Он, как и его брат, Дмитрий, будучи купцом, увлекался марксизмом, симпатизировал социал-демократам, а потом и большевикам. В партию, правда, Игнатий Григорьевич не вступил, в отличие от брата, и это, может быть, уберегло его от репрессий тридцатых годов. Дмитрий же, комиссар партизанского отряда, а затем партийный работник, был расстрелян и лежал теперь в братской могиле на территории Донского монастыря в Москве…
Власть во время Гражданской войны менялась в Минусинске и Урянхае многократно. Игнатий Григорьевич несколько раз был на грани смерти: переболел тифом в тюрьме, его зверски избивали и колчаковцы, и земляки-казаки, да и красные как-то раз чуть не поставили к стенке, приняв из-за пенсне за буржуя… Он не остервенился, призывал и тех и других не проливать кровь понапрасну. Спас немало людей, например прятавшегося в Уюке колчаковского полковника Янчевецкого – будущего писателя Василия Яна, художника Григория Гуркина, алтайца, которого вихрь войны забросил в Туву.

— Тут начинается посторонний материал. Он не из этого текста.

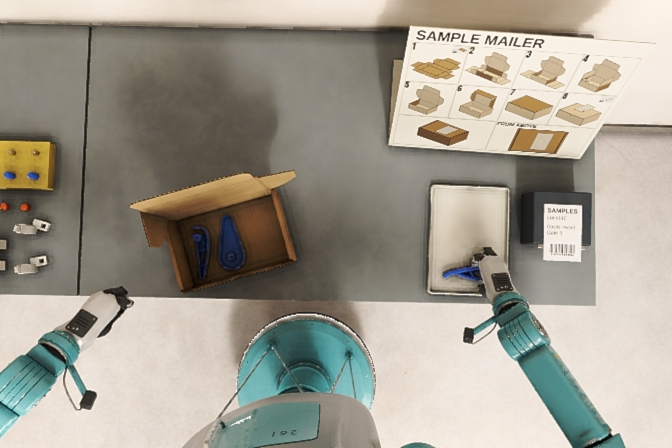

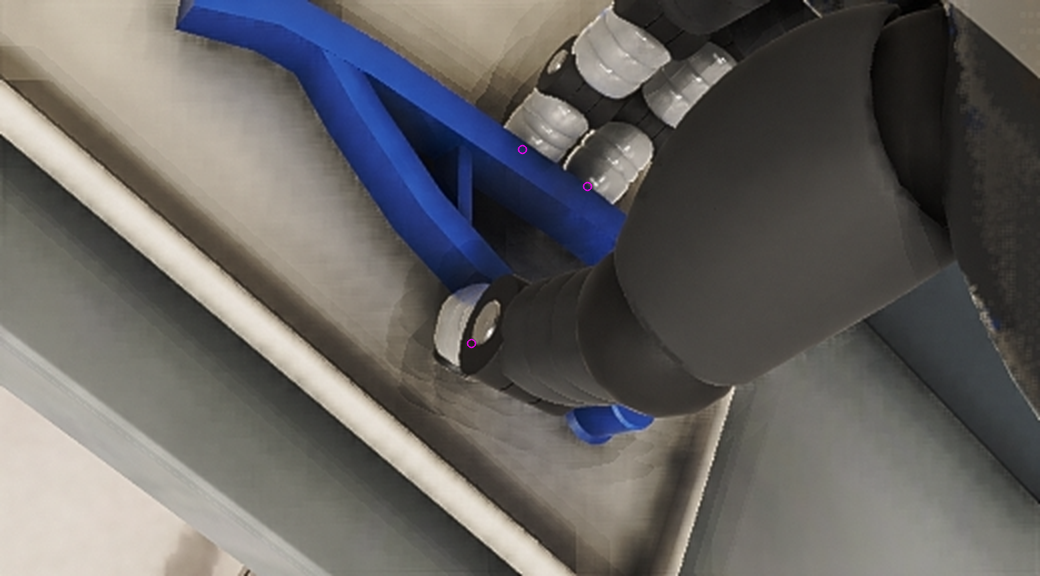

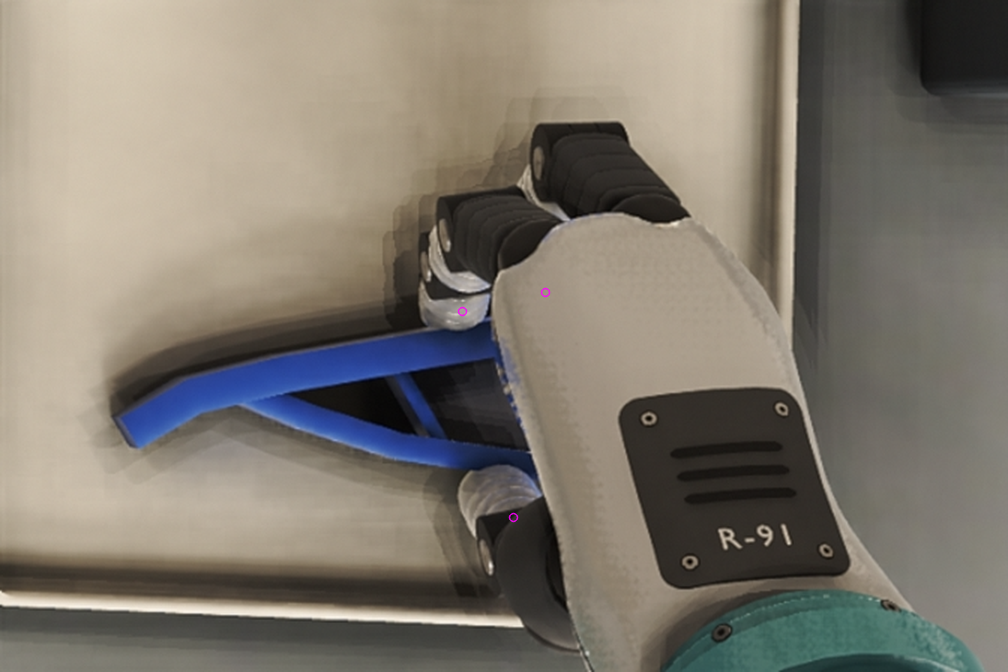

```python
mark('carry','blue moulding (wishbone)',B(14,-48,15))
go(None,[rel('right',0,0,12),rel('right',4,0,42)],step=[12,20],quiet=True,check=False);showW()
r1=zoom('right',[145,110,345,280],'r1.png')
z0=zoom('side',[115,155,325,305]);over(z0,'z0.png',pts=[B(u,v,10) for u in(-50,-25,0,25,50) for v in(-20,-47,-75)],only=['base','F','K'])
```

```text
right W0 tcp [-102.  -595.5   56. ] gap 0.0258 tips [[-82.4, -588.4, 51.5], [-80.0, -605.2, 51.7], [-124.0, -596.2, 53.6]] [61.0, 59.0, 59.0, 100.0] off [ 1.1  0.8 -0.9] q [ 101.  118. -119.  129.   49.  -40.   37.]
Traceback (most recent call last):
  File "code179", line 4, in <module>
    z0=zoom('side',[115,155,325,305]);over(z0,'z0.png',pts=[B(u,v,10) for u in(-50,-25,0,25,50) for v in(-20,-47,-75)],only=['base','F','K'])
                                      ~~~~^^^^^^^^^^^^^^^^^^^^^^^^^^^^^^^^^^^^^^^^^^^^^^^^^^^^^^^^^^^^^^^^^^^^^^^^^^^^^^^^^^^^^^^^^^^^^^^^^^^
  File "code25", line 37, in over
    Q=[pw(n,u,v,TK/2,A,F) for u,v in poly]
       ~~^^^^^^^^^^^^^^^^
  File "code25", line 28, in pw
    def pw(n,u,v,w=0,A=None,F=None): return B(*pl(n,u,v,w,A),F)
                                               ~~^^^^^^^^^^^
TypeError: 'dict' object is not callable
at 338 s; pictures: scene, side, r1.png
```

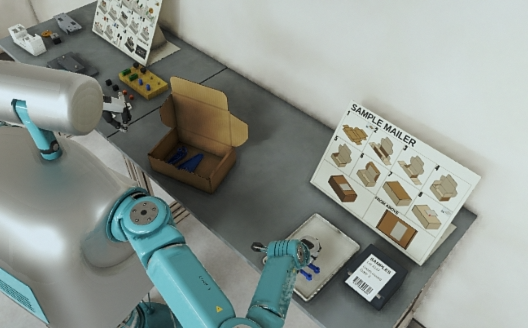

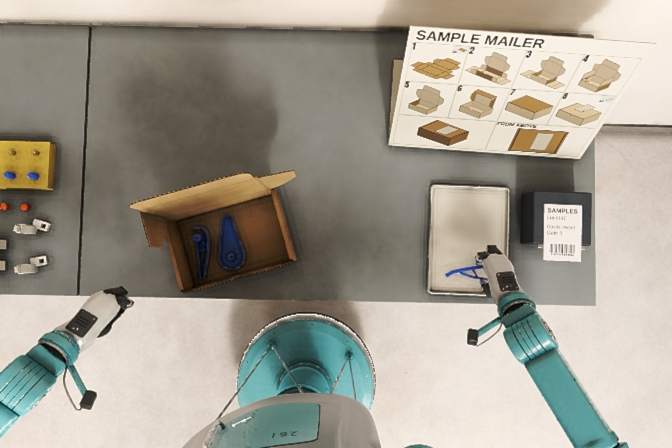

В Туране родилась Мария, младшая дочь Игнатия Григорьевича, мама Анны. Когда ее отца в тридцать пятом году высылали из Тувинской Народной Республики, независимости которой он сам сильно поспособствовал, но позже сделался неудобен, Мария осталась здесь – только-только вышла замуж за члена сельхозартели «Красный пахарь» Семена Васильева.
Игнатий Григорьевич поселился под Москвой, мечтал вернуться в Сибирь, но не получилось – до самой смерти (в начале пятидесятых) находился под необъявленным, но строгим домашним арестом.

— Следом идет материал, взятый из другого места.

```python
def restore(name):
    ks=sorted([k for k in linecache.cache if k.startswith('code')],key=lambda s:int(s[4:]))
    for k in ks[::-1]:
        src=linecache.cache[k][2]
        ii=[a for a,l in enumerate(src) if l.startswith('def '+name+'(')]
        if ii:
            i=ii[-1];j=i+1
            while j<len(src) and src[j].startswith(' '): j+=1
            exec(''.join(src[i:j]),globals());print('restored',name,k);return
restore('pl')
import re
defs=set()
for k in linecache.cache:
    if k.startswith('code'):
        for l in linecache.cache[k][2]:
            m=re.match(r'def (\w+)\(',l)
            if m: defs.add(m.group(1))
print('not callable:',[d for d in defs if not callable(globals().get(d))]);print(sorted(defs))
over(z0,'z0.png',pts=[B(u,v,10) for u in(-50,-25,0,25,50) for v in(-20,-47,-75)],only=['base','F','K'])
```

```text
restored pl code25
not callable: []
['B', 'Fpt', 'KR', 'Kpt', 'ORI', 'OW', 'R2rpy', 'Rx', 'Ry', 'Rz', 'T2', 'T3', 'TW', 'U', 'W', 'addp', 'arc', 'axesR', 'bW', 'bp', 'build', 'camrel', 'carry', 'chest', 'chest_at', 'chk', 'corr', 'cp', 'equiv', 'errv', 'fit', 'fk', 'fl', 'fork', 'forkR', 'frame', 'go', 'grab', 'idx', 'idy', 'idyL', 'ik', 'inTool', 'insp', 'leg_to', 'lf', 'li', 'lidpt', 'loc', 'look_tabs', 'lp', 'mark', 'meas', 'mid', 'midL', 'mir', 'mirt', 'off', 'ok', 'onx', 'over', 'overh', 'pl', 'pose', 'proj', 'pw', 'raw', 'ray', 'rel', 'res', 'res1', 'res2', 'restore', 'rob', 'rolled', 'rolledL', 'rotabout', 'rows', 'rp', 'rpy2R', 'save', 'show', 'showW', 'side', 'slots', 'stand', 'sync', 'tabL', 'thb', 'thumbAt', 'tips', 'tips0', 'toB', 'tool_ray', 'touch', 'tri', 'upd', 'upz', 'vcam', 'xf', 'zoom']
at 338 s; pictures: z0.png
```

Отца Анна не помнила. Когда появилась на свет, третьим и последним ребенком, в сорок четвертом году, Семен Васильев уже был убит где-то на западе Белоруссии… Долго его берегли местные начальники – был отличным работником, знал трактор до винтика, – но в конце концов он все же добился отправки на фронт. И очень быстро пришла на него похоронка.
В родовом доме Сапроновых еще в двадцать третьем году был организован Дом крестьянина; дед, говорили, не сопротивлялся, то ли с искренней радостью, то ли с показной перебрался с семьей в избу, где раньше жили работники… После отъезда деда с бабушкой и почти всего семейства и эту избу Сапроновы потеряли.
Но кое-какая фамильная мебель, посуда, дорогие сердцу мелочи у Марии сохранились. Одно – в качестве приданого, другое передали родители. И тесную, с низким потолком избенку Васильевых эти вещи – абажур, фотокарточки в рамках, резной буфет, кофемолка, венский стул – делали почти городским жильем. Наверное, они, да и купеческие корни еще в раннем возрасте повлияли на самоощущение Анны – она получилась не деревенской, вырастая, по сути, в деревне, а городской; занимаясь крестьянским трудом, душой жила чем-то иным. И в итоге стала одной из очень немногих в их избяном, огородном Туране интеллигенток.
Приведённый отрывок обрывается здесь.